Le la les remplacent un nom COMPLEMENT OBJET DIRECT
Exemple ! je mange une pomme (une pomme =COD )
donc : je la mange
Lui remplace un nom COMPLEMENT INDIRECT (introduit par une préposition)
Exemple ! je parle à Pierre (à pierre=COI - préposition à)
donc: je lui parle
Attention s'il y a deux compléments le direct passe en premier
Exemple ! je donne une pomme à Pierre
donc : je la lui donne
Voilou !
Bonsoir !
La place des DEUX COMPLÉMENTS (direct et indirect) pronoms personnels n’est pas si simple. Je profite de l’occasion pour faire un "petit" exposé.
1 RÈGLE DE BASE :
- le COI / COS autre que lui / leur précède le COD,
- le COD précède lui / leur,
- y et en sont en dernière position, et y précède en.
DONC RESPECTIVEMENT :
- me, te, se, nous, vous,
- le, la, les,
- lui, leur,
- y et en.
* À n’en point mentir, j’aime un peu plus la vérité quand c’est moi qui la trouve que quand c’est un autre qui ME LA montre. (VINCENT VOITURE)
* Je résous maintes questions en ne ME LES posant pas. (LOUIS SCUTENAIRE)
* Si je veux avoir ton opinion, je TE LA dirai. (MARCEL JOUHANDEAU)
* Ne demande que les choses qu’on s’amoindrirait en TE LES refusant. (JEAN ROSTAND)
* Il faut courtiser sa femme comme si jamais on ne l’avait eue ; il faut SE LA prendre à soi-même. (SACHA GUITRY)
* En politique, la sagesse est de ne point répondre aux questions. L’art est de ne pas SE LES laisser poser. (ANDRÉ SUARÈS)
* Les femmes adorent souvent en nous nos plus grands ridicules, quand elles peuvent se flatter que c’est notre amour pour elles qui NOUS LES donne. (CLAUDE CRÉBILLON)
* Je n’ai pas reçu votre chèque. – Rassurez-vous, je ne VOUS L’ai pas envoyé.
* Toute femme qui, en pareille occasion, parle de sa vertu, s’en pare moins pour vous ôter l’espoir du triomphe que pour VOUS LE faire paraître plus grand. (CLAUDE CRÉBILLON)
* Dites à une femme qu’elle est jolie, le diable LE LUI répétera dix fois par jour. (PROVERBE FRANÇAIS)

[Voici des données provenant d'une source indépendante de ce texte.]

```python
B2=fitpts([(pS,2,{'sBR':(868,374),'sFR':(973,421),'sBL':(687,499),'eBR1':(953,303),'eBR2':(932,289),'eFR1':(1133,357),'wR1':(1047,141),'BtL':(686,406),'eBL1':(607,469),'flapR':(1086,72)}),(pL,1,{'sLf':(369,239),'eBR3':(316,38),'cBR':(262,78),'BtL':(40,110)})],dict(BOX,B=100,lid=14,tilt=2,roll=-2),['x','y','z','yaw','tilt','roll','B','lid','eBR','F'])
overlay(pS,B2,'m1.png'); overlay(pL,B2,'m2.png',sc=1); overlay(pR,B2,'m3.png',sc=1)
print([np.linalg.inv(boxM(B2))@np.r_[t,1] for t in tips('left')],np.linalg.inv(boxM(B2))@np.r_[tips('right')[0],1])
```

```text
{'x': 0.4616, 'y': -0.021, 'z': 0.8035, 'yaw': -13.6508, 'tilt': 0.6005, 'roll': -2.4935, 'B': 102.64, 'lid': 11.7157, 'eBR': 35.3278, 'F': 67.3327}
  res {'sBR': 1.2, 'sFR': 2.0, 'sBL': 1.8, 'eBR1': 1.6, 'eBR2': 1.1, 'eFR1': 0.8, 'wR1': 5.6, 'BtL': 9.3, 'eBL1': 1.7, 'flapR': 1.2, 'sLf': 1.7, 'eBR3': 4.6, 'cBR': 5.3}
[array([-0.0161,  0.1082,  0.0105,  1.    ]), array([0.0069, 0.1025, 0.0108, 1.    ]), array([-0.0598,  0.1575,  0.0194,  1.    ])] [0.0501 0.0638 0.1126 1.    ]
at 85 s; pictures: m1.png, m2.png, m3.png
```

* Dans la solitude, le solitaire se ronge le cœur ; dans la multitude, c’est la foule qui LE LUI ronge. (FRIEDRICH NIETZSCHE)

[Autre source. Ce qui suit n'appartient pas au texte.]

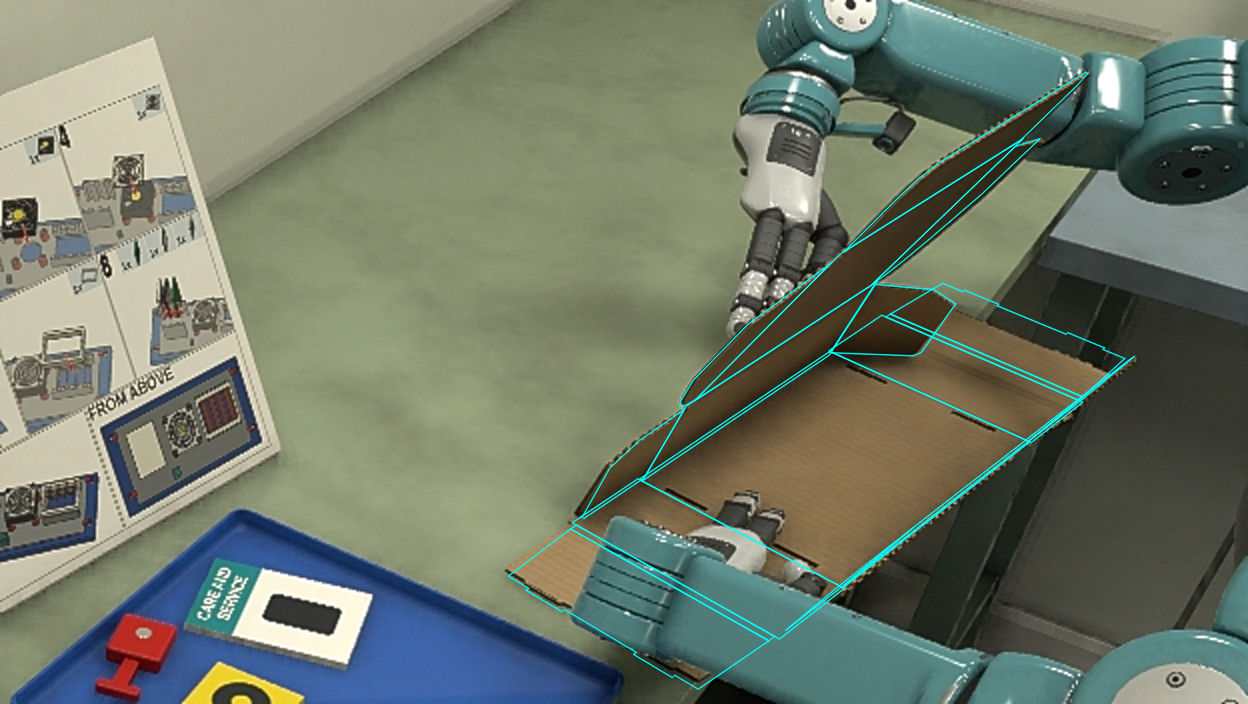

* Soyez, si possible, plus sage que votre prochain, mais ne LE LUI faites jamais remarquer. (COMTE DE CHESTERFIELD) [IMPÉRATIF NÉGATIF]→ Règle de base.
* La meilleure façon de se venger d’un homme qui vous a pris votre femme, c’est de LA LUI laisser. (Sacha Guitry)
* Ce que l'homme achète cent mille francs chez la femme qui lui vend son corps - la beauté -, il ne l'estime pas dix mille francs chez la femme qu'il épouse et qui LA LUI donne par-dessus la dot. (E. ET J. DE GONCOURT)
* N’attaquez jamais un homme pour les idées qu’il n’a pas : vous LES LUI donneriez. (PIERRE ROYER-COLLARD)
* Une femme qui se vend contre des promesses est moins vile que celui qui LES LUI fait, si elles sont fausses. (HENRY DE MONTHERLANT)
* Le misogyne a trop aimé les femmes et ne LE LEUR pardonne point. (Masson)
* Les femmes n’aiment pas l’avenir, qui LE LEUR rend bien. (ÉMILE HENRIOT)
* Je VOUS EN parlerai. Je VOUS Y verrai.
* La jeunesse est un défaut, mais on S’EN corrige très vite. (Goethe)
* Il Y EN aura, des truffes.
2 EXCEPTION : LORSQUE LE VERBE EST UN IMPÉRATIF AFFIRMATIF :
- COD (le, la, les),
- COI (moi, toi, lui, nous, vous, leur),
- y et en.
* Donne-LE-MOI. (Mais : Ne ME LE donne pas. Règle de base)
* Donne-LE-LUI.
* Si vous avez à choisir entre demeurer avec votre belle-mère ou vous brûler la cervelle, brûlez-LA-LUI. (Victorien Sardou)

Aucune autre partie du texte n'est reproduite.